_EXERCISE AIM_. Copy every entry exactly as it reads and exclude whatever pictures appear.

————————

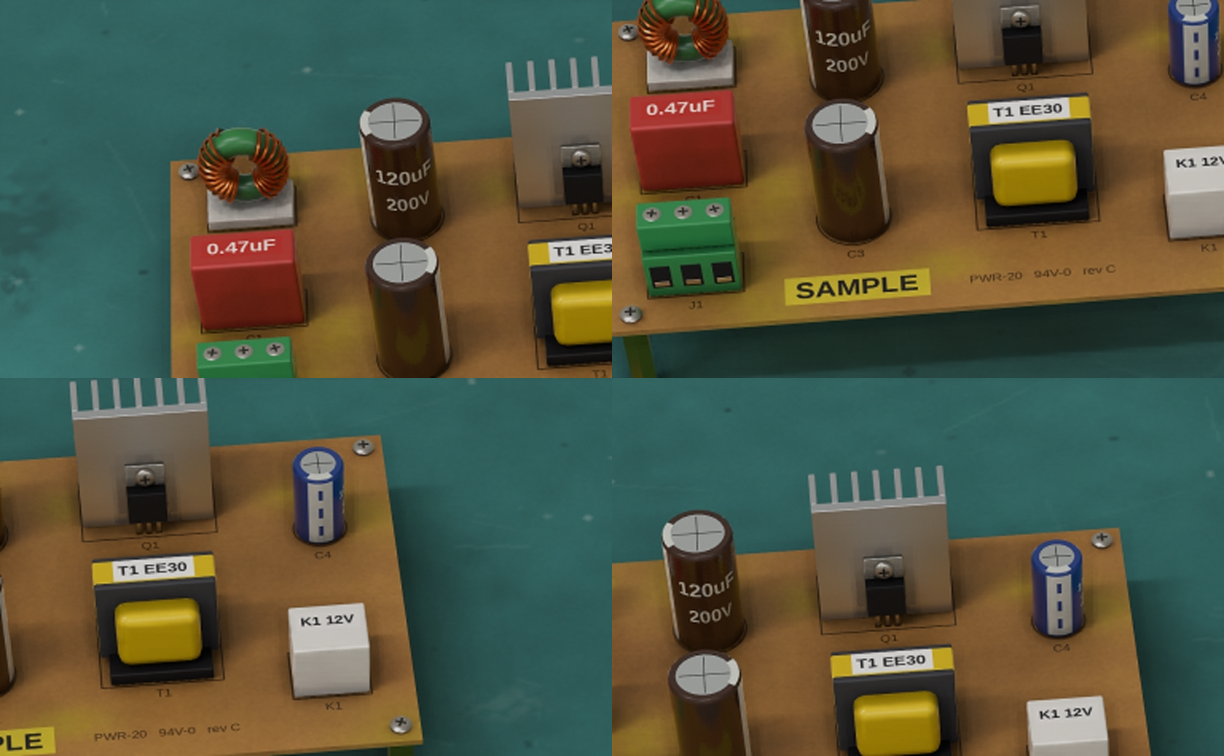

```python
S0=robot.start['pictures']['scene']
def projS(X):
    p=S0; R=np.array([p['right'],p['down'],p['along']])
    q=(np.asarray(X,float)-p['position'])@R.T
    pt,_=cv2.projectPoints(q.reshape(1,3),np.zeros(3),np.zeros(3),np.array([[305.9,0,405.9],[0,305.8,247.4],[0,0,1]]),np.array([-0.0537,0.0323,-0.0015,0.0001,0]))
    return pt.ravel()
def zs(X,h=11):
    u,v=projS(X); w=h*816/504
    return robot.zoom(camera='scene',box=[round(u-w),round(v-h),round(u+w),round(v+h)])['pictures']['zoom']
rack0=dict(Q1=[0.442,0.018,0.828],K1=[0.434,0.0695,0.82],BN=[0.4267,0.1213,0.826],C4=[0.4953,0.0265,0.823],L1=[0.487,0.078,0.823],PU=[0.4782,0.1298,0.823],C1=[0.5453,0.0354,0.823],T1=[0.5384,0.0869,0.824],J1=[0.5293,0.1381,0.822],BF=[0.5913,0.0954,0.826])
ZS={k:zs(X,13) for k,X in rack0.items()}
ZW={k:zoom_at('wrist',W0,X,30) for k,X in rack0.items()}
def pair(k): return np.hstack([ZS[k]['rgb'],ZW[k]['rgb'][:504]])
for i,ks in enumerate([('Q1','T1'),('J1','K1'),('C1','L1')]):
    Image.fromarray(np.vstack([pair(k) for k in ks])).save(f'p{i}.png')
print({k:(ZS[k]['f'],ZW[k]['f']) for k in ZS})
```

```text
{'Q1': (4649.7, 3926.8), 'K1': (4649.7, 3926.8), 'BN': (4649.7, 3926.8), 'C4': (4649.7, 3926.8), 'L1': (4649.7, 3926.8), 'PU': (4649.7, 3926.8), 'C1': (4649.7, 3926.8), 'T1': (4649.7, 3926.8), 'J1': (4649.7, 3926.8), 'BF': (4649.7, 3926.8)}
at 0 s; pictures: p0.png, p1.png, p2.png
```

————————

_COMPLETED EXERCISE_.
```python
S0=robot.start['pictures']['scene']
def projS(X):
    p=S0; R=np.array([p['right'],p['down'],p['along']])
    q=(np.asarray(X,float)-p['position'])@R.T
    pt,_=cv2.projectPoints(q.reshape(1,3),np.zeros(3),np.zeros(3),np.array([[305.9,0,405.9],[0,305.8,247.4],[0,0,1]]),np.array([-0.0537,0.0323,-0.0015,0.0001,0]))
    return pt.ravel()
def zs(X,h=11):
    u,v=projS(X); w=h*816/504
    return robot.zoom(camera='scene',box=[round(u-w),round(v-h),round(u+w),round(v+h)])['pictures']['zoom']
rack0=dict(Q1=[0.442,0.018,0.828],K1=[0.434,0.0695,0.82],BN=[0.4267,0.1213,0.826],C4=[0.4953,0.0265,0.823],L1=[0.487,0.078,0.823],PU=[0.4782,0.1298,0.823],C1=[0.5453,0.0354,0.823],T1=[0.5384,0.0869,0.824],J1=[0.5293,0.1381,0.822],BF=[0.5913,0.0954,0.826])
ZS={k:zs(X,13) for k,X in rack0.items()}
ZW={k:zoom_at('wrist',W0,X,30) for k,X in rack0.items()}
def pair(k): return np.hstack([ZS[k]['rgb'],ZW[k]['rgb'][:504]])
for i,ks in enumerate([('Q1','T1'),('J1','K1'),('C1','L1')]):
    Image.fromarray(np.vstack([pair(k) for k in ks])).save(f'p{i}.png')
print({k:(ZS[k]['f'],ZW[k]['f']) for k in ZS})
```

```text
{'Q1': (4649.7, 3926.8), 'K1': (4649.7, 3926.8), 'BN': (4649.7, 3926.8), 'C4': (4649.7, 3926.8), 'L1': (4649.7, 3926.8), 'PU': (4649.7, 3926.8), 'C1': (4649.7, 3926.8), 'T1': (4649.7, 3926.8), 'J1': (4649.7, 3926.8), 'BF': (4649.7, 3926.8)}
at 0 s; pictures: p0.png, p1.png, p2.png
```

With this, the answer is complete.